Люди вокруг не скрывают чувств и эмоций. Когда все шестнадцать мест заняты и билеты оплачены, раздается невидимый голос, заставляющий подпрыгнуть на месте несколько человек, считая меня:
– Следующая остановка – Столица.
Колесница плавно трогается с места и, набрав скорость, скользит по рельсу легко и ровно. Удивительно! Едем часа два, и, когда двери колесницы распахиваются во второй раз, меня захлестывает гул, напоминающий взбудораженный улей. На главной площади поселения было людно? До этого момента я просто не представляла, что такое «людно».
Не успеваю спуститься со ступеней колесницы, как меня подхватывает людской поток. Это настоящая огромная станция, крупный узел, связывающий все города. Я вижу много по-разному одетых людей, а шум и гомон стоят просто оглушительные. На секунду поддаюсь панике и делаю безуспешные попытки вырваться из моря людей. Вцепившись в кошель на поясе, рвусь из толпы, приходится отчаянно толкаться локтями. Вокруг странный запах, словно съедобный, но слегка отвратительный. Похоже пахла сковорода, когда я однажды забыла ее на плите, налив лишь растительного масла.
Наконец беспорядочный поток выплевывает меня. Прижимаюсь к холодному камню здания станции и тяжело дышу. Марфа сказала, что будет ожидать меня у башни с часами, и я шарю взглядом по сторонам в поисках огромного электронного табло. Увидев цель, с ужасом понимаю, что придется преодолеть большой пролет, битком набитый людьми, снующими туда-сюда. Они напоминают сельдей в бочке, которым тесно; бьют хвостом – но ничего не поделаешь: выбирать не приходится. Набрав в легкие побольше воздуха, рвусь в бой. Чем быстрее начну этот путь, тем скорее он закончится.
Меня сдавливают со всех сторон. Я удивляюсь, как все эти люди могут так спокойно выносить такой тесный контакт тел. Когда добираюсь до нужного места, опять не сразу могу выбраться из толпы, хотя старалась идти с самого края.

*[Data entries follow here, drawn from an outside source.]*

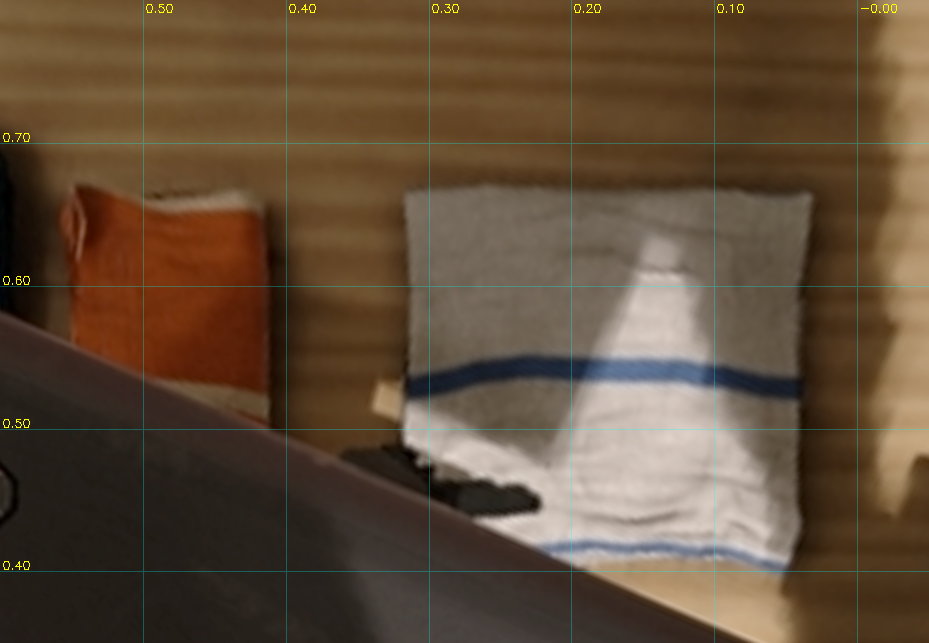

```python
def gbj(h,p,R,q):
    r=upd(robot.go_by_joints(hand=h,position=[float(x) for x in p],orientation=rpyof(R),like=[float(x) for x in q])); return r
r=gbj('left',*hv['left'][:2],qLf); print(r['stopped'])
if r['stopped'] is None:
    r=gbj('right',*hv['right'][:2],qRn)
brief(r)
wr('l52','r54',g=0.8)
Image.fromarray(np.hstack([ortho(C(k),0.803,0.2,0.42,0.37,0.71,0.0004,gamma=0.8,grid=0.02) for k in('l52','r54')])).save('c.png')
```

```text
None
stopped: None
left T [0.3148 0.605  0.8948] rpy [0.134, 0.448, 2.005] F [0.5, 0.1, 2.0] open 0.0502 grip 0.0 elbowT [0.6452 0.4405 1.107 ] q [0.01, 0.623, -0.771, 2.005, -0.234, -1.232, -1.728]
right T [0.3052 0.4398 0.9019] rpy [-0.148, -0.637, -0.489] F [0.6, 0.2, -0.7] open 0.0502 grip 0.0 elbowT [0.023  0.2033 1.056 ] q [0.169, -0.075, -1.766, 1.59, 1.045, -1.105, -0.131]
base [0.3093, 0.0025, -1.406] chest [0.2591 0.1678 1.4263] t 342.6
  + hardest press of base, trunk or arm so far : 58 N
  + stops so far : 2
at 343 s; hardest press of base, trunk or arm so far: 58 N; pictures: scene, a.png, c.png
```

Марфу я узнаю́ сразу. Как и было в сообщении, на ней красные широкие штаны и белая кофта. Одежда расшита яркими узорами, но не похоже, что это символ рода. Я вижу цветы и зеленые побеги. Ее светлые, почти льняные волосы заплетены в косу и витиевато уложены вокруг головы, а на щеке красуется завораживающий мак. Кажется, это тоже вышивка, но вряд ли. Никто не вышивает на коже, какая ерунда. Я осторожно подхожу к ней и трогаю за плечо.
– О святая Макошь! – кричит она, подпрыгивая и оборачиваясь одновременно. А после громко визжит, накидываясь на меня с объятиями. – Марья!
Я угадала правильно: она очень живая и громкая. Не представляю, как с таким темпераментом она выносит строгие правила тренировок и затворническую жизнь. Пока она тискает меня, то отодвигая и рассматривая, то снова обнимая, я пытаюсь вставить хоть слово между ее радостными возгласами.
– Привет-привет, – бормочу я, неловко посмеиваясь.